Abstract: Let $d$ be a square-free integer and $\mathbb{Z}[\sqrt{d}]$ a quadratic ring of integers. For a given $n\in\mathbb{Z}[\sqrt{d}]$, a set of $m$ non-zero distinct elements in $\mathbb{Z}[\sqrt{d}]$ is called a Diophantine $D(n)$-$m$-tuple (or simply $D(n)$-$m$-tuple) in $\mathbb{Z}[\sqrt{d}]$ if product of any two of them plus $n$ is a square in $\mathbb{Z}[\sqrt{d}]$. Assume that $d \equiv 2 \pmod 4$ is a positive integer such that $x^2 - dy^2 = -1$ and $x^2 - dy^2 = 6$ are solvable in integers.
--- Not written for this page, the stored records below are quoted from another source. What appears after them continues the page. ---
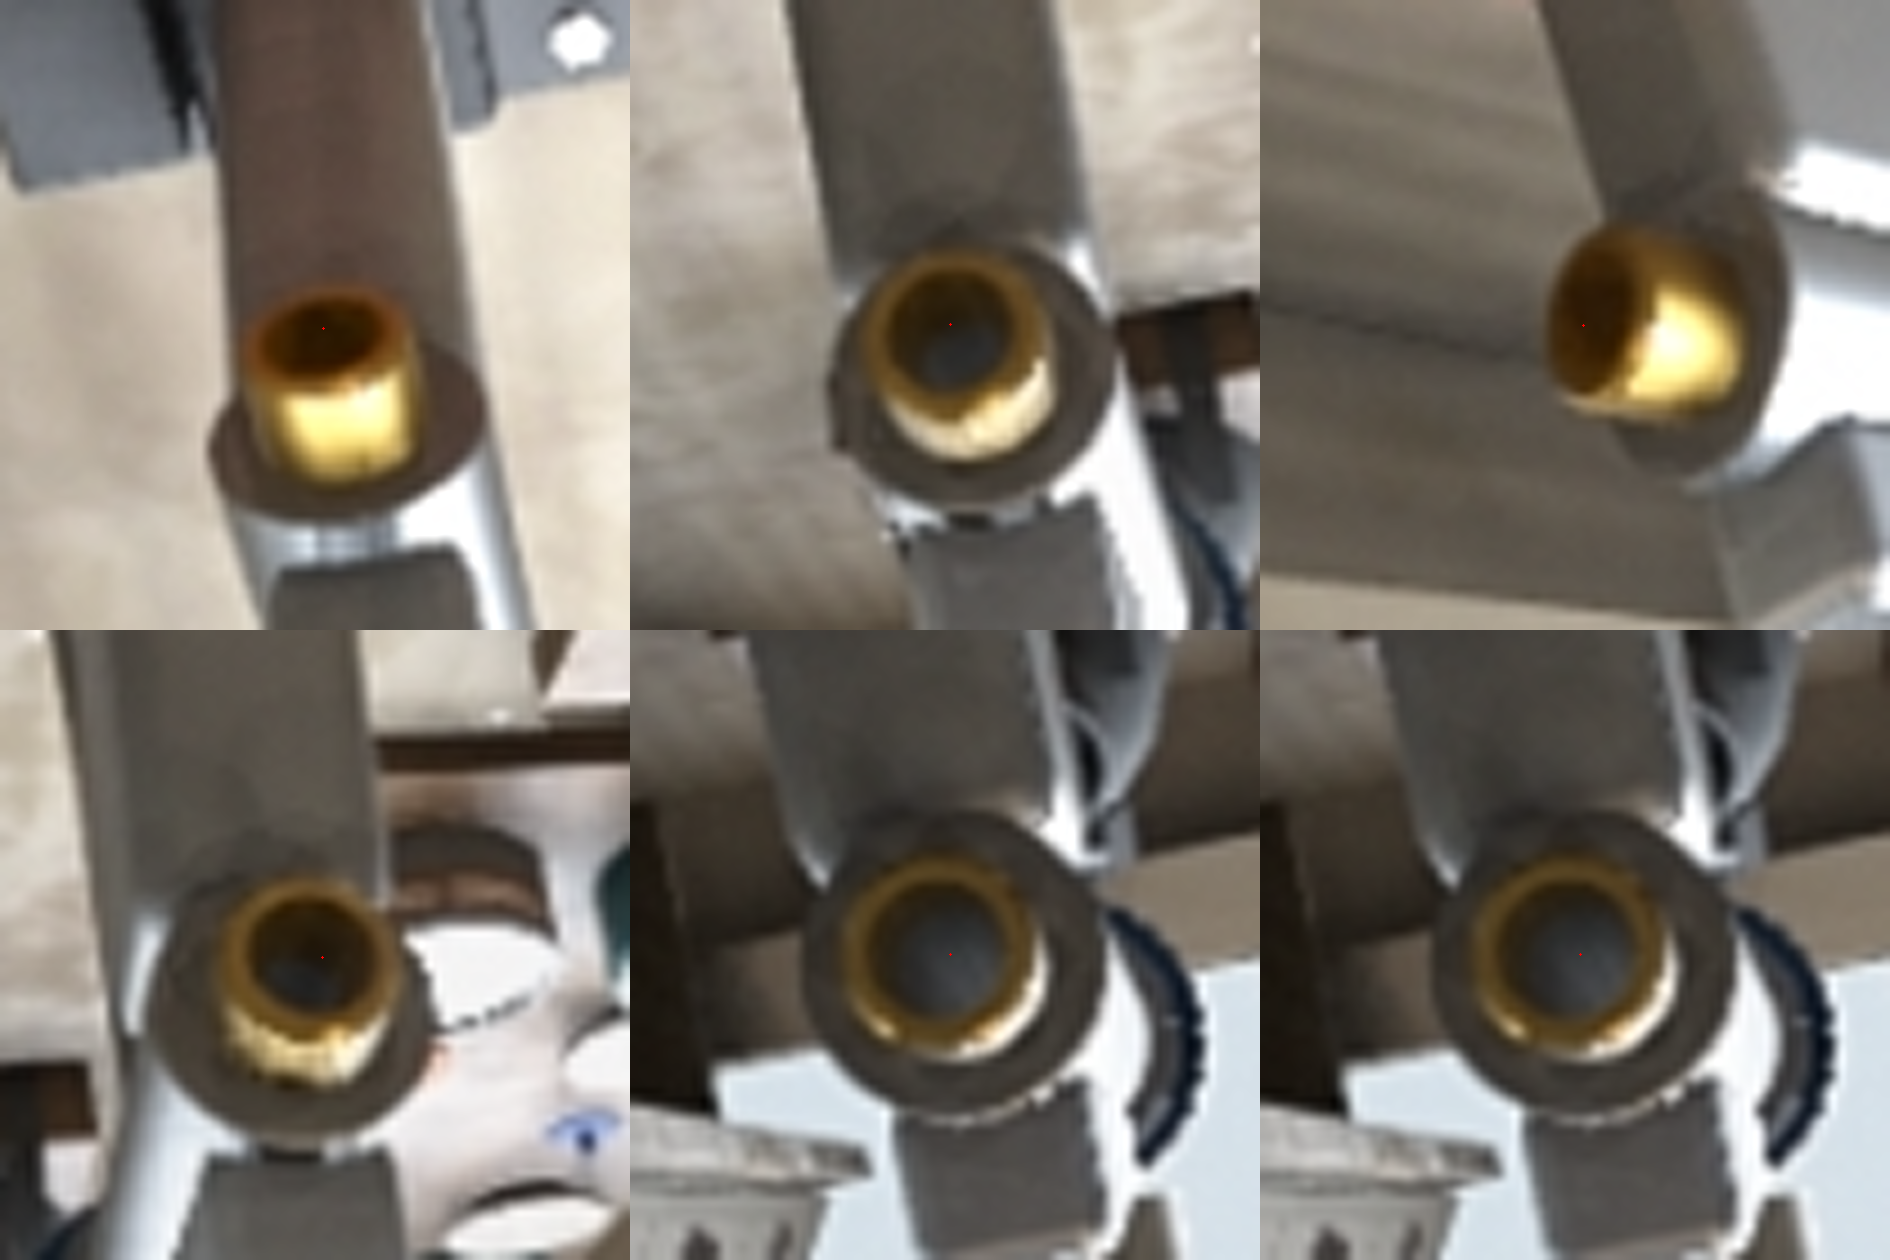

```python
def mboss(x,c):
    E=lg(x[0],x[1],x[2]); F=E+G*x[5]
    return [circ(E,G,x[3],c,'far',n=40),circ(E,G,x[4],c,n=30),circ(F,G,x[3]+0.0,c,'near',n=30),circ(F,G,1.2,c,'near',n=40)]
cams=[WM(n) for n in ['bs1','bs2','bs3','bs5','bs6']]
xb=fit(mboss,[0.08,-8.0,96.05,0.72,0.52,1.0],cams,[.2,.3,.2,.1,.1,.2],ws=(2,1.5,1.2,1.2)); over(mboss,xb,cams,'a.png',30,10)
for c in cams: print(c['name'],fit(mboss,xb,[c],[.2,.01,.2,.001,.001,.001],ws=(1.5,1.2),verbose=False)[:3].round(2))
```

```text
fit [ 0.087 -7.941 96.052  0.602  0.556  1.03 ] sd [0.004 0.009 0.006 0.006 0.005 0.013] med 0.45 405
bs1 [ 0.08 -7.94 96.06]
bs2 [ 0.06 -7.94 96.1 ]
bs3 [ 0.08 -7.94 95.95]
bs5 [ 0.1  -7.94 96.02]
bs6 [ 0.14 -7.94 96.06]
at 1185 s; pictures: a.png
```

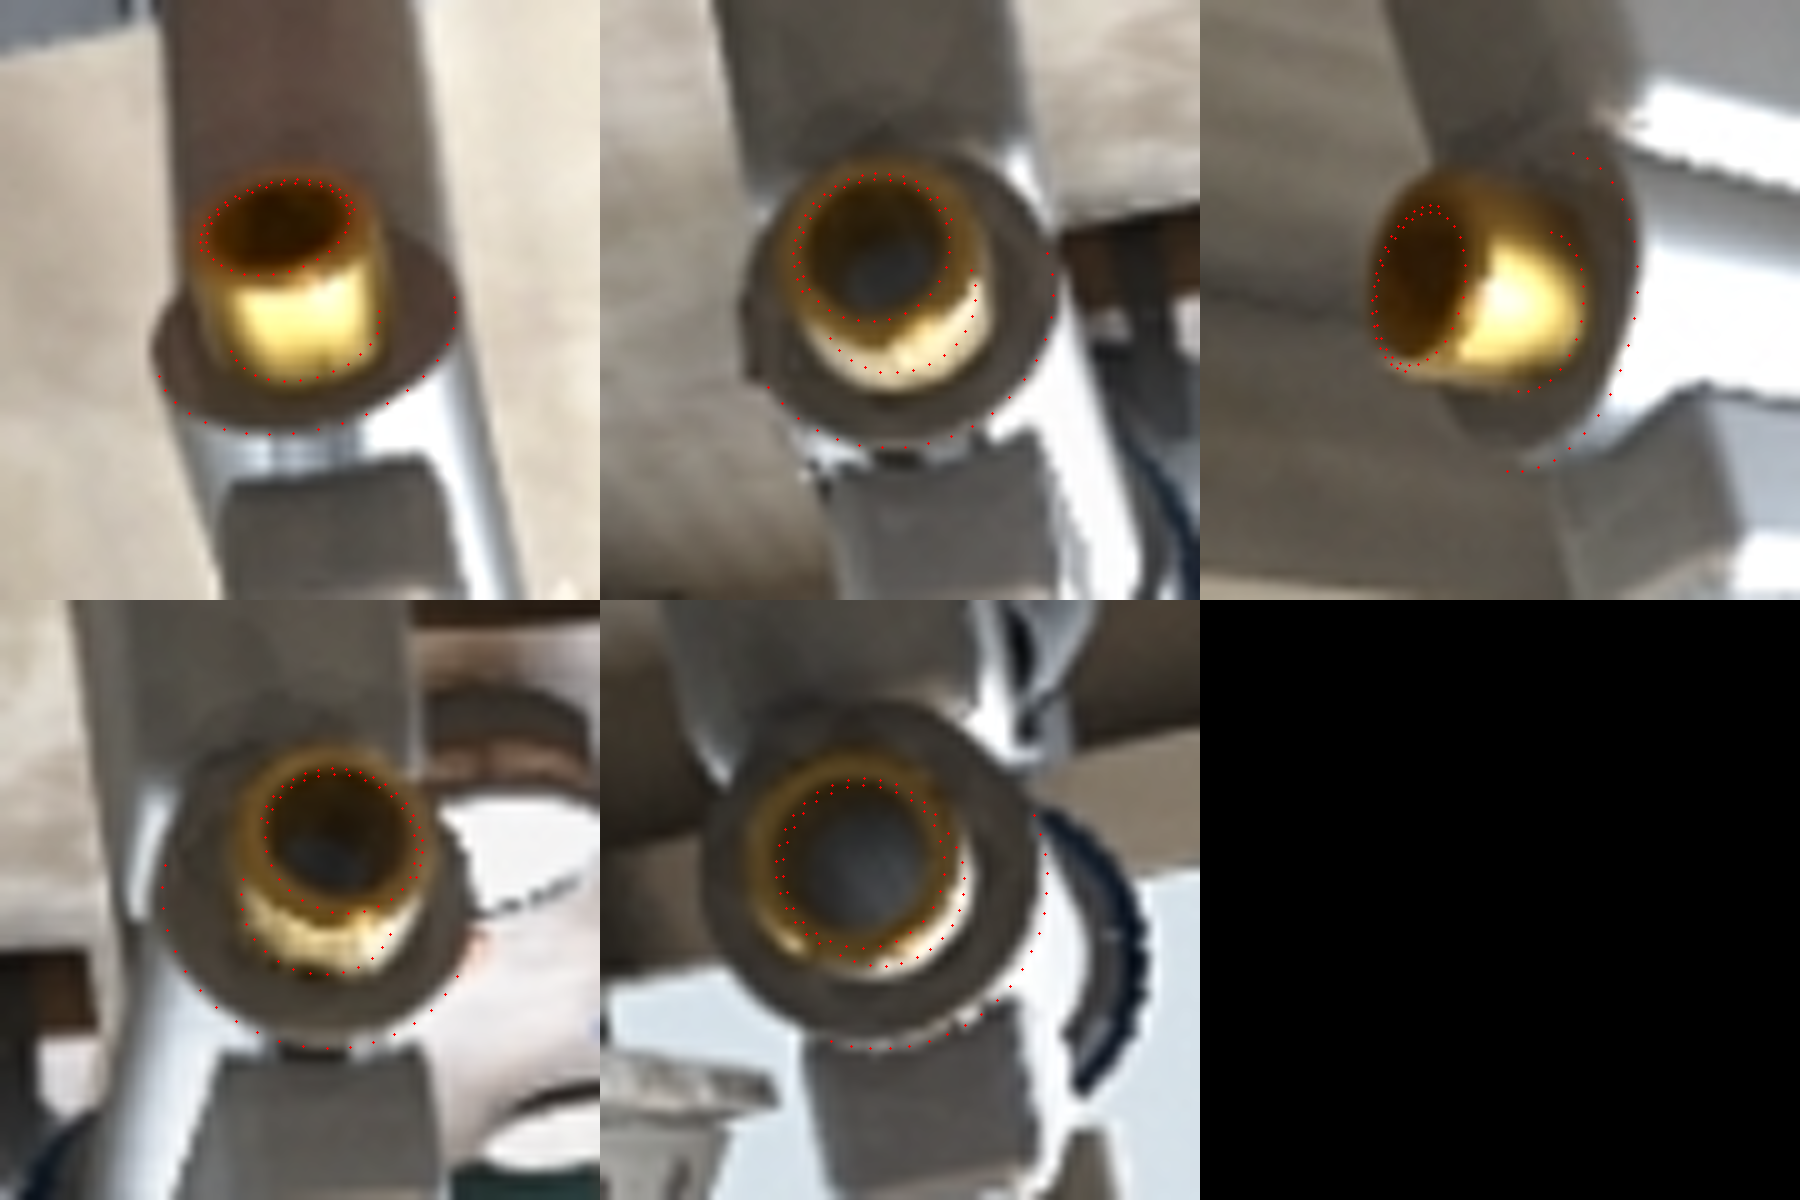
In this paper, we prove the existence of infinitely many $D(n)$-quadruples in $\mathbb{Z}[\sqrt{d}]$ for $n = 4m + 4k\sqrt{d}$ with $m, k \in \mathbb{Z}$ satisfying $m \not\equiv 5 \pmod{6}$ and $k \not\equiv 3 \pmod{6}$. Moreover, we prove the same for $n = (4m + 2) + 4k\sqrt{d}$ when either $m \not\equiv 9 \pmod{12}$ and $k \not\equiv 3 \pmod{6}$, or $m \not\equiv 0 \pmod{12}$ and $k \not\equiv 0 \pmod{6}$. At the end, some examples supporting the existence of quadruples in $\mathbb{Z}[\sqrt{d}]$ with the property $D(n)$ for the above exceptional $n$'s are provided for $d = 10$.